O prato de carne era Leitão Recheado acompanhado por Feijoada. O leitão tinha sido assado previamente e desossado mantendo-se a pele e carne agarrada à pele numa peça inteira que foi recheada e enrolada e levada de novo ao forno. Era servida então uma fatia deste rolo juntamente com uma interpretação de feijoada que incluía mesmo umas rodelas de enchidos tradicionais portugueses de grande qualidade. O leitão estava perfeito em termos de sabor e a única coisa que senti falta foi do crocante da pele mas suspeitei que devido ao processo de confeção tal não deveria ser possível, tal como alias o sub-chefe me viria a confirmar mais tarde. A feijoada era um hino aos sabores tradicionais portugueses conseguido manter a intensidade e singularidade dos sabores sem se tornar pesada. O sub-chefe acabou por nos confidenciar que tinham decidido não incluir este prato de leitão na nova carta em favor de outro, não porque considerassem o outro melhor mas porque a ausência do crocante da pele poderia desiludir alguns clientes que tivessem essa expectativa.

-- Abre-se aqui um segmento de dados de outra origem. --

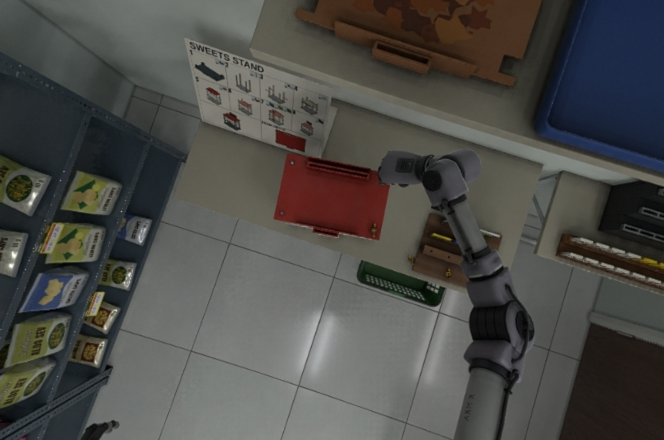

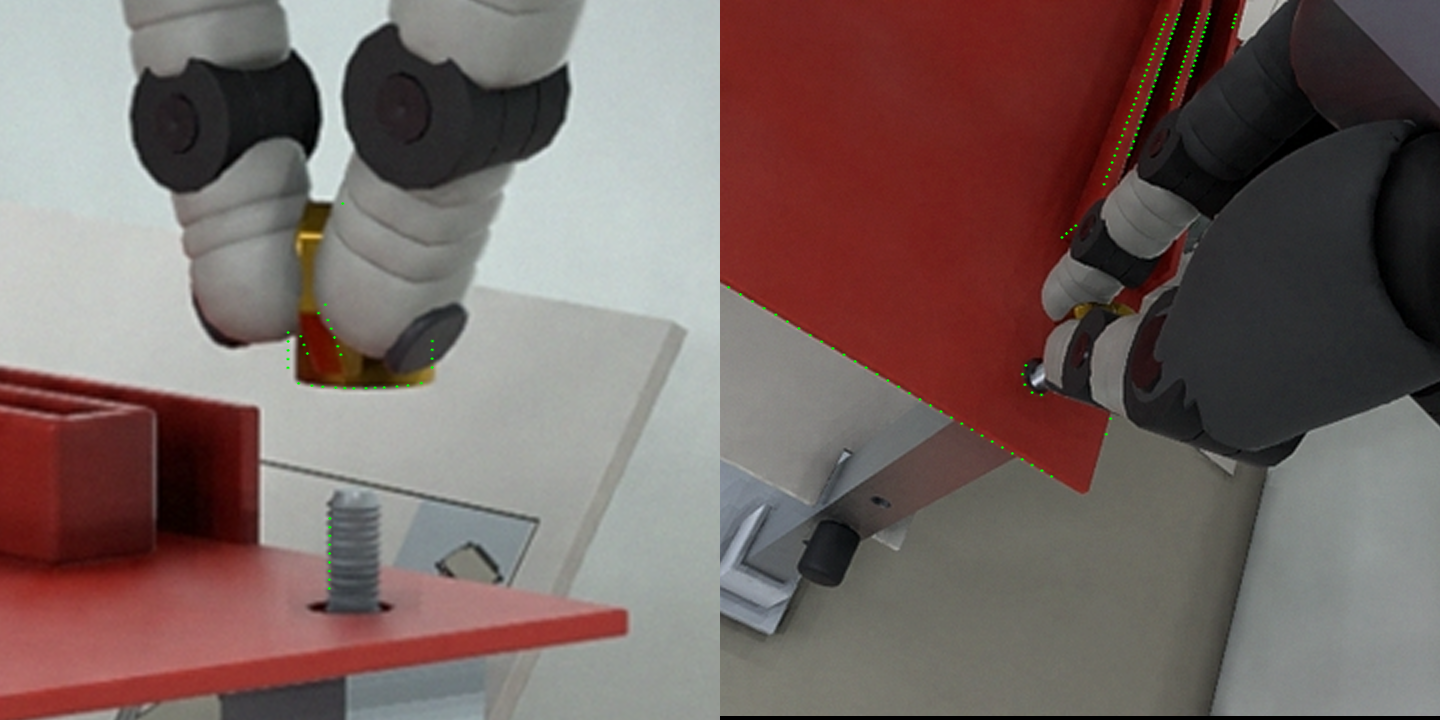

Seguiu-se a sobremesa que na realidade eram umas 8 ou 10 "amostras" das sobremesas da carta. A pastelaria é considerada um dos pontos fortes da cozinha do The Oitavos e apesar de o chef-pasteleiro também não estar de serviço nessa noite à cozinha, o sub-chef-pasteleiro aproveitou a oportunidade para nos dar uma amostra do melhor que se faz em termos de sobremesas no The Oitavos. Não vale a pena tentar descrever o que estava nos dois pratos que nos foram servidos, qualquer descrição ficaria aquém daquilo que nos deram a provar... Com o café e chá foram ainda servidos petit-fours que incluíam alguns bombons divinais.

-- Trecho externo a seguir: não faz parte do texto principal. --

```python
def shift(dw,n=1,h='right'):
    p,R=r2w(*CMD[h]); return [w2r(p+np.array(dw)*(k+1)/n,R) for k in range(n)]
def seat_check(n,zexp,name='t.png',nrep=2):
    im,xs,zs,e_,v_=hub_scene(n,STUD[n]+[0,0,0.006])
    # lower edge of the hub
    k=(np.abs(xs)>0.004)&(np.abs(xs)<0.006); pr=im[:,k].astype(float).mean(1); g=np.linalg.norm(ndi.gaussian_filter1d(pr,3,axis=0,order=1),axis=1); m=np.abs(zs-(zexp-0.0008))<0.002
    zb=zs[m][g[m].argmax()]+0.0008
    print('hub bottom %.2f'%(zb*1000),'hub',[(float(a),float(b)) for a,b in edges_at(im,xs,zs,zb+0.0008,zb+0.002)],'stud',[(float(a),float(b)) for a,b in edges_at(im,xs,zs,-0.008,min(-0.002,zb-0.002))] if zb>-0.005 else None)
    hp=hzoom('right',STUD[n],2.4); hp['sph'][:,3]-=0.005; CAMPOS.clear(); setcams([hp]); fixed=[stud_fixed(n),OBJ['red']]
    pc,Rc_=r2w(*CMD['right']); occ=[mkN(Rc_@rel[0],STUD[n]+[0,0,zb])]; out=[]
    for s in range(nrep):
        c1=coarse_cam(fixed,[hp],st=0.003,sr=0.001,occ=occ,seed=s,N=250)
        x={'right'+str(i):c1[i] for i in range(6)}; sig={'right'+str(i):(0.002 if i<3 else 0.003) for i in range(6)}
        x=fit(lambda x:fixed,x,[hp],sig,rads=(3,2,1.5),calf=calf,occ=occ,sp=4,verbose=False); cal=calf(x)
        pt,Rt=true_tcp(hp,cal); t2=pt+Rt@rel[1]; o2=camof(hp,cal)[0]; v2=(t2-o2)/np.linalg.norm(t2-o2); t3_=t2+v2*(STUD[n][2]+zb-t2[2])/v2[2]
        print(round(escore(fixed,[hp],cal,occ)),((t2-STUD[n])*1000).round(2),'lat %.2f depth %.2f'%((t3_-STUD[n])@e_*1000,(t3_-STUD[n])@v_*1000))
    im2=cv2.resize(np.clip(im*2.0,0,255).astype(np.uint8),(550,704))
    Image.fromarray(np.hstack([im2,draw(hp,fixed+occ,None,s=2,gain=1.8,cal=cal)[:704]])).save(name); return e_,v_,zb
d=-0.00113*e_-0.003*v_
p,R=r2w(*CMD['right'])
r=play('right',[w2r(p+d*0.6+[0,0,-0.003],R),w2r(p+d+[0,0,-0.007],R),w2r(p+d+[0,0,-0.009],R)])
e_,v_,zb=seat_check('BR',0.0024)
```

Esta refeição foi servida acompanhada por 4 vinhos servidos a copo harmonizados com os pratos. A relação qualidade preço deste suplemento de vinho era muito boa sendo todos os vinhos bastante gastronômicos e adequados aos pratos. Isto apesar de serem vinhos com um nível de preço não muito elevado. Assim foram servidos um Monte da Ravasqueira Rosé 2010 com a entrada, o Luís Pato Maria Gomes Branco 2010 com o prato de peixe, Duque de Viseu Tinto 2008 com o prato de carne e Champalimaud Porto Vintage 2001 com a sobremesa. Relativamente aos vinhos ficam dois pequenos reparos: o rosé adequava-se bem à entrada mas teve dificuldade em lidar com os sabores mais intensos do amuse-bouche que também acompanhou e no tinto apesar de este fazer boa figura a acompanhar o leitão talvez se pudesse subir um pouco a fasquia. Dito isto eu percebo perfeitamente que numa situação como esta não faria sentido ter vinhos diferentes para o amuse-bouche e para a entrada e que um vinho tinto de outro nível faria quase inevitavelmente subir o preço do suplemento de vinhos.

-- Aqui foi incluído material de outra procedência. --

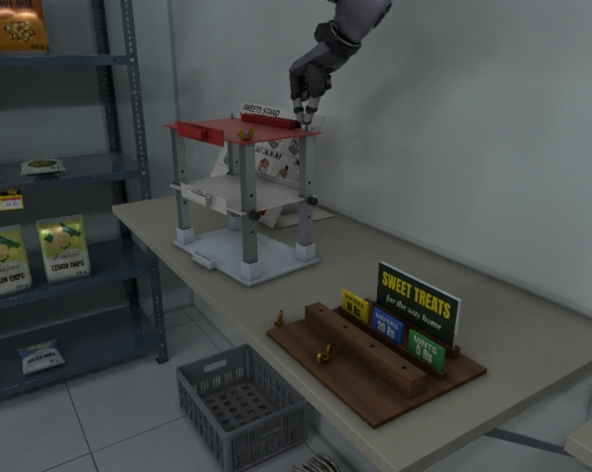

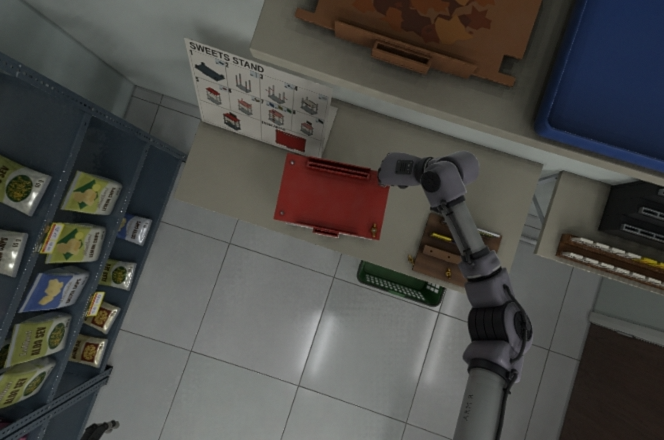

A opção de comer na mesa do chefe foi de facto uma boa opção. O pratos foram explicados pelo sub-chef e quando o serviço da cozinha permitia foi possível conversar com ele sobre os pratos, o restaurante e a gastronomia em geral, o que valorizou bastante a experiencia que foi esta refeição.
A relação qualidade-preço deste jantar foi muito boa mas não vou colocar aqui o preço que pagamos pois acabamos por usufruir de um serviço especial e que neste momento não estará disponível nestes exatos moldes. No entanto pelo que me foi dito penso que esta boa relação qualidade-preço se irá manter pois as alterações que serão feitas ao serviço não serão substanciais.
Depois de resolverem alguns problemas de comunicação interna e externa e estabilizarem a oferta dos vários serviços certamente não demorará muito para que o Ipsylon passe a figurar entre os restaurantes de referência da região de Lisboa. Qualidade e capacidade parecem não faltar a esta equipa que posta à prova perante uma situação imprevista soube estar claramente à altura das expectativas com que fui para este jantar. Conseguiram proporcionar-nos uma refeição que ficará na nossa memória e teremos que voltar um dia ao almoço para podermos apreciar a "sala" à luz do dia.